The Economic Policy Institute’s report distorts the records on unemployment of Governors Dayton and Walker

Yesterday, I wrote about how the Economic Policy Institute had been, shall we say, ‘creative’ in the way that it had presented the facts of economic growth in Minnesota and Wisconsin since Governors Dayton and Walker took office in January 2011. After looking at GDP, I turned to the section on unemployment (page 8 in the report). Sadly, I found a similarly ‘creative’ presentation of the facts.

Walker has outperformed Dayton on reducing unemployment

The EPI says

Job growth is obviously the key for reducing unemployment—thus it is not surprising that Minnesota was arguably more effective at reducing unemployment than Wisconsin was throughout the recovery. As shown in Figure A, Wisconsin reached a higher unemployment peak in the wake of the recession than Minnesota, hitting 9.2 percent in January 2010 compared with Minnesota’s peak of 8.1 percent in June 2009. By December 2010, the two states were down to 8.1 percent (Wisconsin) and 7.0 percent (Minnesota), and seven years later, both states have reached effectively the same unemployment rate, at 3.0 percent and 3.1 percent, respectively. 

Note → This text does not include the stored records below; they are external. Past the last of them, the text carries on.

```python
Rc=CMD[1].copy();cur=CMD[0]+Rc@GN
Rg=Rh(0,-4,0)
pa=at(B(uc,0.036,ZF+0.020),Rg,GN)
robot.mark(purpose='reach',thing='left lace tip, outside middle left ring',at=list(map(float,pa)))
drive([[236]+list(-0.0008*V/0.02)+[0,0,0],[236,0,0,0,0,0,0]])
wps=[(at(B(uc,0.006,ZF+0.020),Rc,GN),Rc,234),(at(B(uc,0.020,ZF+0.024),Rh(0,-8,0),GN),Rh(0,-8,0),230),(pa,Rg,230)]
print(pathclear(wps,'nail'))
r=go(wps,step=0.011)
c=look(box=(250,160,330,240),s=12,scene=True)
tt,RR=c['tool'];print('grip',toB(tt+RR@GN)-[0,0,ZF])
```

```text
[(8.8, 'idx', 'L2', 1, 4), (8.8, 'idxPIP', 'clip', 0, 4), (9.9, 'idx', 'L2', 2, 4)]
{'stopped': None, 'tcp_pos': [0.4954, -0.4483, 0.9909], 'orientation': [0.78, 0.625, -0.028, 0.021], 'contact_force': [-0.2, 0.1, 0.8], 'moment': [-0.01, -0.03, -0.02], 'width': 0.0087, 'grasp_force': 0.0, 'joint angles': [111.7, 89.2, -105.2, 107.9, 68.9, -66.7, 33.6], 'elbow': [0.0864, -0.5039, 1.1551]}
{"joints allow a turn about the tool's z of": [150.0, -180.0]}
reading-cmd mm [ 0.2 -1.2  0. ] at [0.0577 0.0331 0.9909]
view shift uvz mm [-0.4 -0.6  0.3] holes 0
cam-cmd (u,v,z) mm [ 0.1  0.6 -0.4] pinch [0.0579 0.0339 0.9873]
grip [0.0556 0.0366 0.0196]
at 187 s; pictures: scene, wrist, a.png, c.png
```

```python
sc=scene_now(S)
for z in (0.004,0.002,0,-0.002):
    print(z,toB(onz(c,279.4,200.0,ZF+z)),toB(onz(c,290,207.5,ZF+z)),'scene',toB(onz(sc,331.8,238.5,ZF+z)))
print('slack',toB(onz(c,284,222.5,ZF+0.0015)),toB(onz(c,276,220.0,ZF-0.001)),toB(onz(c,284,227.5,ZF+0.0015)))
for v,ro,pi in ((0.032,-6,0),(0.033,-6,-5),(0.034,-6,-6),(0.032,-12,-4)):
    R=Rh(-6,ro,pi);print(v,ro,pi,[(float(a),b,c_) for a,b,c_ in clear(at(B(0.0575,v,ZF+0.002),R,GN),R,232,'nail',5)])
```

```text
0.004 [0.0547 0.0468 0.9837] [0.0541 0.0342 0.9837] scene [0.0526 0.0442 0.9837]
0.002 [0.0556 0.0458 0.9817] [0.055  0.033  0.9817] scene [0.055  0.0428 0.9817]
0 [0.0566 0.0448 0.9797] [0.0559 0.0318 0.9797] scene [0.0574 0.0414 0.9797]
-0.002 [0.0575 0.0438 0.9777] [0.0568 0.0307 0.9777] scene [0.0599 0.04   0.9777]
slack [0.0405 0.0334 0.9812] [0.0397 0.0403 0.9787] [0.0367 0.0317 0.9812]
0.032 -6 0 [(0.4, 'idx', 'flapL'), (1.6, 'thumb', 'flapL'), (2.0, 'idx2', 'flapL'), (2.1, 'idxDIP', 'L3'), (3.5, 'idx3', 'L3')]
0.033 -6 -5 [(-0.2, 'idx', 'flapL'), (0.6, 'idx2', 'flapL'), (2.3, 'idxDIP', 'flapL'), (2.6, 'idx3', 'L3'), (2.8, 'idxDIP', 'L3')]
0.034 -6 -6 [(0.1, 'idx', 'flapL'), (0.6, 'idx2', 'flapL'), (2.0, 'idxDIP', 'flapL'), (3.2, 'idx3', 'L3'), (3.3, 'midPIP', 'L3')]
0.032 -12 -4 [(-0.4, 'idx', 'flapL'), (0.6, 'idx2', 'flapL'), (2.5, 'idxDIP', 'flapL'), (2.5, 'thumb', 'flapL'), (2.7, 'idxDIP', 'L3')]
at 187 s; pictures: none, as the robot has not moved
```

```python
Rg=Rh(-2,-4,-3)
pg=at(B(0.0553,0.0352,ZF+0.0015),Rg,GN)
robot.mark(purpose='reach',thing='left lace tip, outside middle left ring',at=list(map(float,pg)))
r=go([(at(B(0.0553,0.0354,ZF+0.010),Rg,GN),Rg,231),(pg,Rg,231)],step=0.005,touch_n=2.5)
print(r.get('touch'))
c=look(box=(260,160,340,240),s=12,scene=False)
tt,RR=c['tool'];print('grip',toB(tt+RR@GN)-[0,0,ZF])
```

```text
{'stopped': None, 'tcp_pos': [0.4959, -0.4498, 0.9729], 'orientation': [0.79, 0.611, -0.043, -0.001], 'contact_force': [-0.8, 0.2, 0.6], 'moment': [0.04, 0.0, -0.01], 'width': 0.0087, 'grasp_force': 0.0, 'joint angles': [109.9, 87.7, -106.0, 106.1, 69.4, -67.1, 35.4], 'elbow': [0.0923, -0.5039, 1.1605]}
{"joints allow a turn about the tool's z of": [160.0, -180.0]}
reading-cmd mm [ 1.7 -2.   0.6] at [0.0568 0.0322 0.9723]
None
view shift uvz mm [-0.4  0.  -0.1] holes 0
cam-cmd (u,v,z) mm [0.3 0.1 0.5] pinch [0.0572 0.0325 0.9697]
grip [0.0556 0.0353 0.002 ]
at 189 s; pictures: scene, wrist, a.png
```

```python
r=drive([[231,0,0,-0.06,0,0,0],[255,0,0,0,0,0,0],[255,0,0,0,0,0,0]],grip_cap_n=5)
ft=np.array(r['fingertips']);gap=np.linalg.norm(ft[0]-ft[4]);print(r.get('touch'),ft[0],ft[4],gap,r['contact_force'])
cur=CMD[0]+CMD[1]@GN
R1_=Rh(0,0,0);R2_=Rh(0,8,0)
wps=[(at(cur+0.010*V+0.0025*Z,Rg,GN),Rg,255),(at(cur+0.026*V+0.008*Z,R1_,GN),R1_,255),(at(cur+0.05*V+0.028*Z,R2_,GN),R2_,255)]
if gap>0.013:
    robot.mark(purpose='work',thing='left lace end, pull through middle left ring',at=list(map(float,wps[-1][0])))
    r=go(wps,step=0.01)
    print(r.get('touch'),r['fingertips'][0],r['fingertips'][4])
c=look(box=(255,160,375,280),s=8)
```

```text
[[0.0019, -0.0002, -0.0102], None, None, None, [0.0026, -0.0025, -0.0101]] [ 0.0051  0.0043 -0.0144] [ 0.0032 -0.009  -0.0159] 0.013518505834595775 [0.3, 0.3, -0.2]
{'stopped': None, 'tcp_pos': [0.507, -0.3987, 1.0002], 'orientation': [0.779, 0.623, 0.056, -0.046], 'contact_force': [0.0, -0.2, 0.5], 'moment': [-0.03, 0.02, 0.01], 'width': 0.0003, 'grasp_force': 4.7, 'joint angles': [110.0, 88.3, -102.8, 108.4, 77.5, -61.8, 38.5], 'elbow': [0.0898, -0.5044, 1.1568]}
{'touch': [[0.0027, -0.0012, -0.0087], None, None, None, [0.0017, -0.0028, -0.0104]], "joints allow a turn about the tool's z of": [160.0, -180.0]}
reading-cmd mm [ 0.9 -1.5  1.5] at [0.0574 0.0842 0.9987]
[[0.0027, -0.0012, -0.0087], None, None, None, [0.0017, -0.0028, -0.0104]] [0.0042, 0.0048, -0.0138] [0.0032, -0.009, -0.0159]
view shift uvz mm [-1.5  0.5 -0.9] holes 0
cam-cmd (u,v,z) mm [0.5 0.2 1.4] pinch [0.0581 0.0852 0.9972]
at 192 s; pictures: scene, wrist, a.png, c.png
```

Using data from the Bureau of Labor Statistics, we can see that Gov. Dayton inherited an unemployment rate of 7.1% and Gov. Walker inherited one of 8.1% (the figures for December 2010, the last month before they took office). Since then, as shown in Figure 1, Minnesota’s unemployment rate has fallen to 3.2% and Wisconsin’s has fallen to 2.9%. Simply put, Gov. Walker inherited an unemployment rate a full percentage point higher than Gov. Dayton did, and has got that down to a rate nearly a third of a percentage point lower. If we’re scoring, this is a clear win for Gov. Walker.

Figure 1 – Unemployment rates in Minnesota and Wisconsin, December 2010 to March 2018, %

Source: Bureau of Labor Statistics

But that is not how the EPI reports it.

However, the fact that they have arrived at the same place by December 2017 hides the fact that the path to get there was noticeably different. Minnesota was back at its prerecession (December 2007) unemployment rate of 4.7 percent by September 2013, fewer than three years after Governor Dayton took office. In contrast, it took until December of 2014—15 months later—for Wisconsin to reach its pre-recession unemployment rate of 4.8 percent.

This is incredibly misleading. In the race to these pre-recession levels of unemployment, 4.7% for Minnesota and 4.8% for Wisconsin, Gov. Walker was starting from a rate of 8.1% and Gov. Dayton was starting from a rate of 7.1%. The EPI takes no account of this handicap. In fact, since December 2010, Wisconsin’s unemployment rate has fallen by 5.2 percentage points and Minnesota’s has fallen by 3.9. The reduction in the unemployment rate has been faster in Wisconsin under Gov. Walker than it has in Minnesota under Gov. Dayton.

It is fun to compare neighboring states. Sometimes, it can even be useful. But the sort of distortion the EPI is guilty of in this report helps nobody.

John Phelan is an economist at the Center of the American Experiment.